Café Alexandrino - O lado aromático da vida

quarta-feira, 2 de novembro de 2005

Depois da festa, vem o café

Conto


Aquele pôr-do-sol havia sido um dos mais belos espetáculos que eu presenciara. A noite entrara mansa naquele recinto. O chão de tábua corrida em tom chocolate - impecavelmente encerado - trazia uma elegância peculiar àquele ambiente. O brilho do lustre e dos copos de cristal parecia refletir minh'alma.

Entrei devagarzinho, olhando de soslaio cada movimento, enquanto acostumava meus sentidos. Garçons prestativos transitavam entre os convivas. Homens muito bem vestidos desfilavam cabelos grisalhos, ternos escuros e mulheres lindas, nem sempre suas. Sorridentes, a maioria esbanjava o sucesso de vários anos de trabalho.

Enquanto ia pegar uma tulipa de Champagne, ouvi alguém animado. "Venha cá, Clarice! Quero te apresentar Nuno Rossi!". A moça sorriu e, na companhia do anfitrião daquela festa, veio em minha direção. Cumprimentou-me revelando uma educação exemplar, dizendo-me que era um grande prazer me conhecer e que seu pai já havia lhe falado muito bem de mim. Contente e surpreso, sorri. Não imaginava que o diretor da empresa que eu trabalhava tinha uma filha tão bela. Apesar de ser consciente do meu bom trabalho na empresa, não pensava que era tido por seu principal sócio em tão alta estima.

Dona de uma beleza ímpar, do alto do seu salto elegante, conversava comigo descontraída e segura. Ela sabia muito bem quem era. De fato, uma das mais belas moças que eu já tivera oportunidade de conhecer. Entusiasmado com tudo ao meu redor, eu a convidei a brindarmos aquele momento. Ficaria marcado para sempre em nossa mente.
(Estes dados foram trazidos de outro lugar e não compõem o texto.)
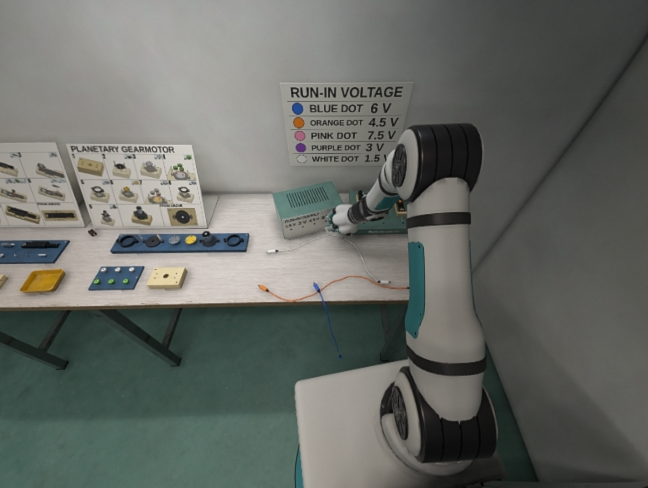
Não demorou e Carlos veio novamente até mim ainda mais animado, acompanhado por uma mulher exuberante. Tão logo pude perceber de onde Clarice herdara tamanha simpatia. Senhora Norma conversou conosco alguns minutos e recomendou que ficássemos à vontade. De longe se podia ver os anfitriões juntinhos conversando com os amigos convidados. Quem visse os dois juntos, imaginaria que aquilo seria o melhor exemplo de amor, cumplicidade e fidelidade. Ledo engano! Quando viajávamos a negócios, não raro, Carlos sempre fazia questão de estar acompanhado por "modelos', como elas gostavam de serem chamadas.
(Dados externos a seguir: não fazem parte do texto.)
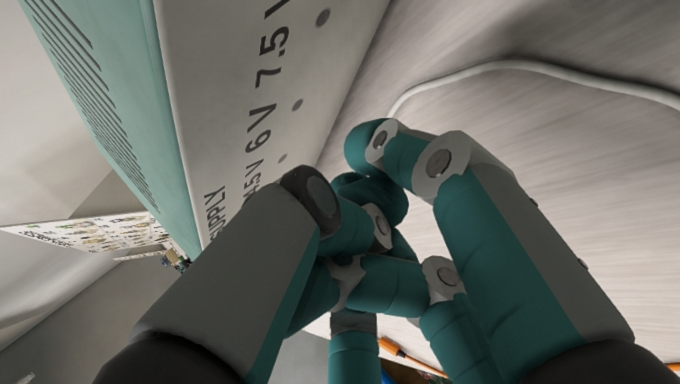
Rod Stewart animava o ambiente com seu último CD. Naquele clima de animação, descontração e troca de gentilezas, Clarice e eu fomos presos num estático olhar. Nossas mãos frias, não tão estáticas, se acariciaram e senti seus olhos aproximarem dos meus. Sentia-me hipnotizado. Podia me ver claramente em suas pupilas. Por um momento, esqueci do que acontecia à nossa volta.

Clarice puxou-me em direção à escada de acesso a uma galeria de onde se via o grande salão de festa. Decidida, ela me levou para a parte restrita daquela mansão. Seu quarto esbanjava luxo e bom gosto. Mesmo com a porta fechada, podíamos ouvir a envolvente trilha sonora do andar inferior. Eu não sabia muito bem o que falar. Na verdade, não tinha o que falar. Quando tentei esboçar algumas palavras, Clarice beijou-me longamente. Deslizava os dedos entre seus cabelos, lhe acariciava as costas, sentia sua pele aveludada por um generoso decote.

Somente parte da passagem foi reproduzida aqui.